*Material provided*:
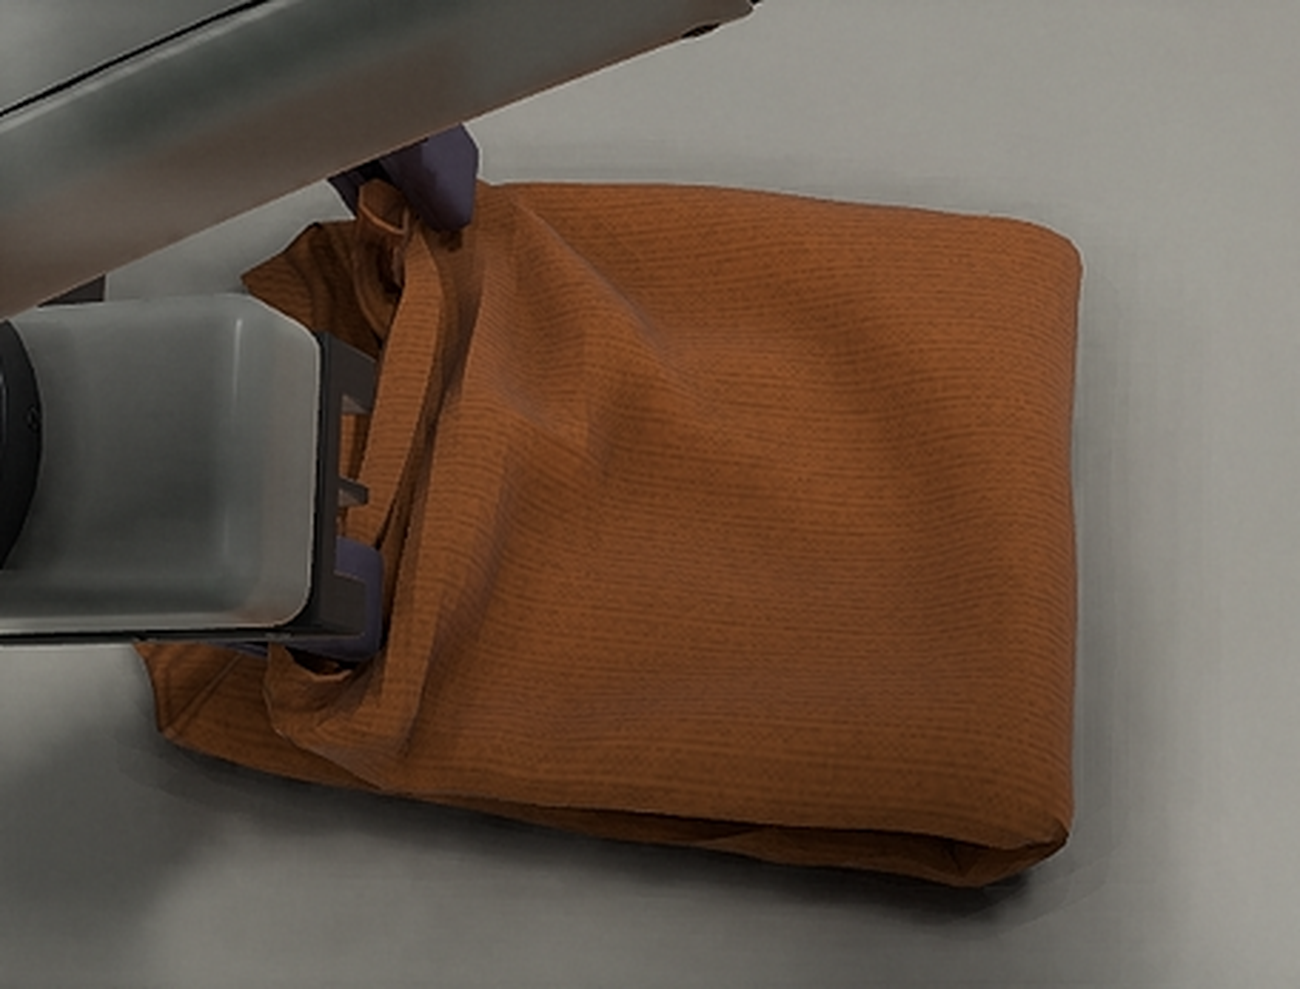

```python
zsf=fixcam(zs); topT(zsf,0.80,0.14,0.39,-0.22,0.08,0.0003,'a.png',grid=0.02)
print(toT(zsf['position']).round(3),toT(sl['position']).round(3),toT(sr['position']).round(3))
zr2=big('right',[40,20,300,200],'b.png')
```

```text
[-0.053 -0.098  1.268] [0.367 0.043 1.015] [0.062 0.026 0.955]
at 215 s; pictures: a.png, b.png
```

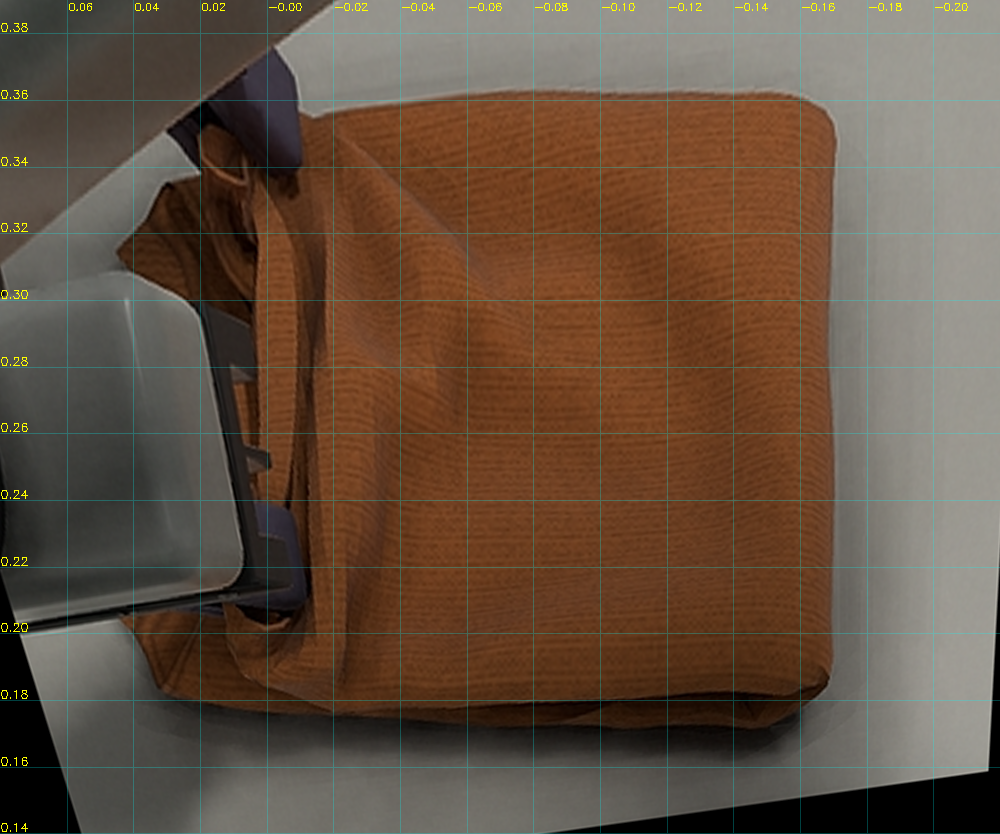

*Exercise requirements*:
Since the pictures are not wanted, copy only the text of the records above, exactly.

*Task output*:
```python
zsf=fixcam(zs); topT(zsf,0.80,0.14,0.39,-0.22,0.08,0.0003,'a.png',grid=0.02)
print(toT(zsf['position']).round(3),toT(sl['position']).round(3),toT(sr['position']).round(3))
zr2=big('right',[40,20,300,200],'b.png')
```

```text
[-0.053 -0.098  1.268] [0.367 0.043 1.015] [0.062 0.026 0.955]
at 215 s; pictures: a.png, b.png
```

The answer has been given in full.